I riferimenti ai comuni di pertinenza dei beni culturali sono talvolta errati e, comunque generici; ad

esempio, come si può verificare a p. 12, nella quale i redattori affermano che “Sul sito del PUC di Sinnai (Fig. 7) sono segnalate solo alcune aree di interesse architettonico nelle città di Maracalagionis (Casa

Campidanese) e Sinnai (Chiesa Nostra Signora D’Itria e Vecchio Municipio) e …”. La chiesa medievale di

Chiesa Nostra Signora d’Itria è in Comune di Maracalagonis, nel centro del paese presso la parrocchiale; un Vecchio Municipio è presente sia nel Comune di Sinnai che in quello di Maracalagonis; la tipologia

edificativa-urbanistica della “casa campidanese” è presente in tutti i comuni del Campidano, ma con

notevoli differenze fra i vari comuni, soprattutto fra quelli di pianura e quelli di collina.

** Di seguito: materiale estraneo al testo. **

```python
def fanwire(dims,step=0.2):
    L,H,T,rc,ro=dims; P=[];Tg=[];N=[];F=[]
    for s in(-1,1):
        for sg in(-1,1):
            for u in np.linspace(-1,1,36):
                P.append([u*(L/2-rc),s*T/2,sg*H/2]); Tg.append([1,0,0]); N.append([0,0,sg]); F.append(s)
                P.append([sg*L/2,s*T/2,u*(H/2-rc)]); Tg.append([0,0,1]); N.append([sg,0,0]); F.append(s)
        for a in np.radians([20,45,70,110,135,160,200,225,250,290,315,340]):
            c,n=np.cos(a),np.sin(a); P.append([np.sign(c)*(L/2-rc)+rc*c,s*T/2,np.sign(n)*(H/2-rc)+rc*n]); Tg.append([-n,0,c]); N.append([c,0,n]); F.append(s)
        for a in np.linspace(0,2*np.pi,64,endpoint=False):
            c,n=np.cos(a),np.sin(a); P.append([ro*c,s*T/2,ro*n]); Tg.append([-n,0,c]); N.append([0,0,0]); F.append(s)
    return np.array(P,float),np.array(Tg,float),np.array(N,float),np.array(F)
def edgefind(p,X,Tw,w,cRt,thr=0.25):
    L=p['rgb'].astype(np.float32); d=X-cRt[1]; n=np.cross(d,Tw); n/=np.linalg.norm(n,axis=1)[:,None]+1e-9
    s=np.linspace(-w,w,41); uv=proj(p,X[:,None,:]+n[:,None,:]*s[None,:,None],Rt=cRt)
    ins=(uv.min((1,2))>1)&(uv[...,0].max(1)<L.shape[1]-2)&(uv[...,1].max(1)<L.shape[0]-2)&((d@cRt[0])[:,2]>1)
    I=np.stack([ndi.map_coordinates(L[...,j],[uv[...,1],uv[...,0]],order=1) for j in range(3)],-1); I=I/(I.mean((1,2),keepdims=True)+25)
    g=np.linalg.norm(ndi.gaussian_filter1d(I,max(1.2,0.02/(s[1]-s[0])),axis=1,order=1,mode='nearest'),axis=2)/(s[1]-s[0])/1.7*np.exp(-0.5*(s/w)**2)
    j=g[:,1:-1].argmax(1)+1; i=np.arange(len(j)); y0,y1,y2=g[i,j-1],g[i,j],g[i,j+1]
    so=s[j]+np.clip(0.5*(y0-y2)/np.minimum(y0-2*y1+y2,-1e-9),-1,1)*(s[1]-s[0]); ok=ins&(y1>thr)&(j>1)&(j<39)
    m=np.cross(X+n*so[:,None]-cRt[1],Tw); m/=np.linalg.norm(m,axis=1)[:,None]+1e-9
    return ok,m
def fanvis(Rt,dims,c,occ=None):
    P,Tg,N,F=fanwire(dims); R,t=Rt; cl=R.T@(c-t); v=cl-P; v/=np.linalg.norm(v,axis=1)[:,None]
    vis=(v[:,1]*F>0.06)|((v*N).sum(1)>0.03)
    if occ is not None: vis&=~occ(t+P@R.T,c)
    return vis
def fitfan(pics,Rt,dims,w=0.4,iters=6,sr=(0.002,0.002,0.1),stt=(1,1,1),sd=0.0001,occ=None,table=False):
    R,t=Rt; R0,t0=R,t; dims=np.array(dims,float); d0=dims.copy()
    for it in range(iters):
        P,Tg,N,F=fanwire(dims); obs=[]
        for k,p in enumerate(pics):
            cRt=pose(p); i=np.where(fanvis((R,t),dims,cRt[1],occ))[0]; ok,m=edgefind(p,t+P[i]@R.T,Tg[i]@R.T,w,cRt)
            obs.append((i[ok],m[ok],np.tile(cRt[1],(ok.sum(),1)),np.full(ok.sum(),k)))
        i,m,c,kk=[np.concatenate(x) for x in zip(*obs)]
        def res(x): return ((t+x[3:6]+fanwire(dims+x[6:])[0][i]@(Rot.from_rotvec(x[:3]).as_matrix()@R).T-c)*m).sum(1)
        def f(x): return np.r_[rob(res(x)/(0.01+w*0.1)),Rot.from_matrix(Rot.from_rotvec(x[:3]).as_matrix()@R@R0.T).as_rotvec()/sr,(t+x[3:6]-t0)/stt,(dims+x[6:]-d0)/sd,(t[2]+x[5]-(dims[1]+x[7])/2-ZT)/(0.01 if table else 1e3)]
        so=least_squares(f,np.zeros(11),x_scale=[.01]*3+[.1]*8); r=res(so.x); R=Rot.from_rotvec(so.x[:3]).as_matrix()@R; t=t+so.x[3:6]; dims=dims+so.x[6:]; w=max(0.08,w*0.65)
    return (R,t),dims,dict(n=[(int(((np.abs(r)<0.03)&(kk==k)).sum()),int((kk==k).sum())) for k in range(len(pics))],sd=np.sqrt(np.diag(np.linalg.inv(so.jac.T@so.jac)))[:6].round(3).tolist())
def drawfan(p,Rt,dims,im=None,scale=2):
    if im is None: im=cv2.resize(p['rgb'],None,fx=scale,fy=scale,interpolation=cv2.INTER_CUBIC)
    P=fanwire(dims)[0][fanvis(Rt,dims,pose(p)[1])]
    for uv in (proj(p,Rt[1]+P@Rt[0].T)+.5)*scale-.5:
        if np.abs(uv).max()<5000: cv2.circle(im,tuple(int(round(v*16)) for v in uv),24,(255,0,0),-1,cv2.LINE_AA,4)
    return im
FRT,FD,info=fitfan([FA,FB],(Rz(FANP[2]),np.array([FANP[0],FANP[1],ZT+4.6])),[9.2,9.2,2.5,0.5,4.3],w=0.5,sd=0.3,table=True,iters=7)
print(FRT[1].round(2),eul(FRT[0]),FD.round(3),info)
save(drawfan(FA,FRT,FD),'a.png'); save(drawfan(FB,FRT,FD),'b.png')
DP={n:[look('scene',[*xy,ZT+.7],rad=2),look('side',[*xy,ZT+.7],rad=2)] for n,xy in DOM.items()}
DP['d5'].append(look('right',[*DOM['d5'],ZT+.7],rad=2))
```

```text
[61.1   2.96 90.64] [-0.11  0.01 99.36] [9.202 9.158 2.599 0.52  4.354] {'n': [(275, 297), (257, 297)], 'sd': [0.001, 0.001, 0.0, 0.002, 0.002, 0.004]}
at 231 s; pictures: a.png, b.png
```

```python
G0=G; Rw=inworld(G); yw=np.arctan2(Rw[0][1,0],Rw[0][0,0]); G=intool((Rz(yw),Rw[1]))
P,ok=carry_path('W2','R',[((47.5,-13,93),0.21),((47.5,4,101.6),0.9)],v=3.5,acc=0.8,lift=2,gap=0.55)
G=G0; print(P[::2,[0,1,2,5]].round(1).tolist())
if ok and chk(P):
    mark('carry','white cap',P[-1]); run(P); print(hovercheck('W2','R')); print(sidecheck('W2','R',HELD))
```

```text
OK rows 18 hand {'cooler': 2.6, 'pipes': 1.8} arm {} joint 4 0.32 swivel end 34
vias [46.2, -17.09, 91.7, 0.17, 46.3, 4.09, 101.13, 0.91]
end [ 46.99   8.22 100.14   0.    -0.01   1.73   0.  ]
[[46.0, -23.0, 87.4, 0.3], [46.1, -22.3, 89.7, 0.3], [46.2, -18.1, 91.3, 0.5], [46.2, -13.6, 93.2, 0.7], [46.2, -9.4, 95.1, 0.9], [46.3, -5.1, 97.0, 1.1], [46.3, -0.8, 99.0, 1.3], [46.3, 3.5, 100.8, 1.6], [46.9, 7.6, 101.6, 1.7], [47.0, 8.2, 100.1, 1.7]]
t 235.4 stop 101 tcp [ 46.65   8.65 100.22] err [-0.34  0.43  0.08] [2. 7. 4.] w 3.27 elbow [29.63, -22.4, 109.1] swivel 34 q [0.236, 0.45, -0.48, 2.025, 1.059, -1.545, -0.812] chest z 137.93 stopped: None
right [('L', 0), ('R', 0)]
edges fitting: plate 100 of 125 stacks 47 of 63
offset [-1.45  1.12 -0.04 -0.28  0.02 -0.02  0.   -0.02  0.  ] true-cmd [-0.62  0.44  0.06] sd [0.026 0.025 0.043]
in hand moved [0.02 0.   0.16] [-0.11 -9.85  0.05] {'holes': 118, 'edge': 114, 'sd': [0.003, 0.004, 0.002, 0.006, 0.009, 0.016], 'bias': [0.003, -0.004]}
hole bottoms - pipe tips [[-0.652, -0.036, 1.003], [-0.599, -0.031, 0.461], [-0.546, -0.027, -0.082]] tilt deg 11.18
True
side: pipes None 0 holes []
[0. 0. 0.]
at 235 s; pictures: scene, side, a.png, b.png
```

Insomma, visti i clamorosi errori presenti e considerata la parzialità dell’arco cronologico preso in esame nello “Studio” che provoca l’esclusione di periodi e monumenti successivi all’età romana, e nella fattispecie il periodo medievale durante il quale tutto il paesaggio storico della Sardegna si ridefinisce, si propone di rigettare il toto il progetto, anche alla luce delle norme che tutelano non solo i singoli monumenti ma

l’intero paesaggio storico.

Art. 9 della Costituzione della Repubblica Italiana: “La Repubblica promuove lo sviluppo della cultura e la

ricerca scientifica e tecnica. Tutela il paesaggio e il patrimonio storico e artistico della Nazione”.

La Convenzione europea per la protezione del patrimonio archeologico (1992, ratificata dall’Italia con legge 29 aprile 2015, n. 57) “Il patrimonio archeologico comprende le strutture, costruzioni, complessi architettonici, siti esplorati, beni mobili, monumenti di altro tipo e il loro contesto, che si trovino nel suolo o sott’acqua”.

Il Decreto legislativo 22 gennaio 2004, n. 42, recante «Codice dei beni culturali e del paesaggio, ai sensi dell’art. 10 della legge 6 luglio 2002, n. 137» e, in particolare, l’art. 28, comma 4, ai sensi del quale «In caso di realizzazione di lavori pubblici ricadenti in aree di interesse archeologico, anche quando per esse non

siano intervenute la verifica di cui all’art. 12, comma 2, o la dichiarazione di cui all’art. 13, il soprintendente può richiedere l’esecuzione di saggi archeologici preventivi sulle aree medesime a spese del committente».

Statuto della Regione Autonoma della Sardegna, artt. 4 e 5.

Infine, delle nuove norme in elaborazione che estendono a 7 km la distanza fra le aree considerate idonee dai monumenti identitari.

Si segnala, inoltre, che gran parte delle aree su cui, secondo il “Progetto”, dovrebbero sorgere gli impianti, sono soggette a coltivazioni, come vigneti e oliveti, da cui si ricavano prodotti IGP o DOC; oppure sono soggette a pascolo di ovini il cui prodotto finale sono gli agnelli (IGP) e il latte per la produzione del

pecorino (DOC). Tali impianti renderebbero senz’altro più difficili queste attività agricole e di allevamento,

colpendo in maniera pesante uno dei pilastri su cui si regge l’economia della comunità”.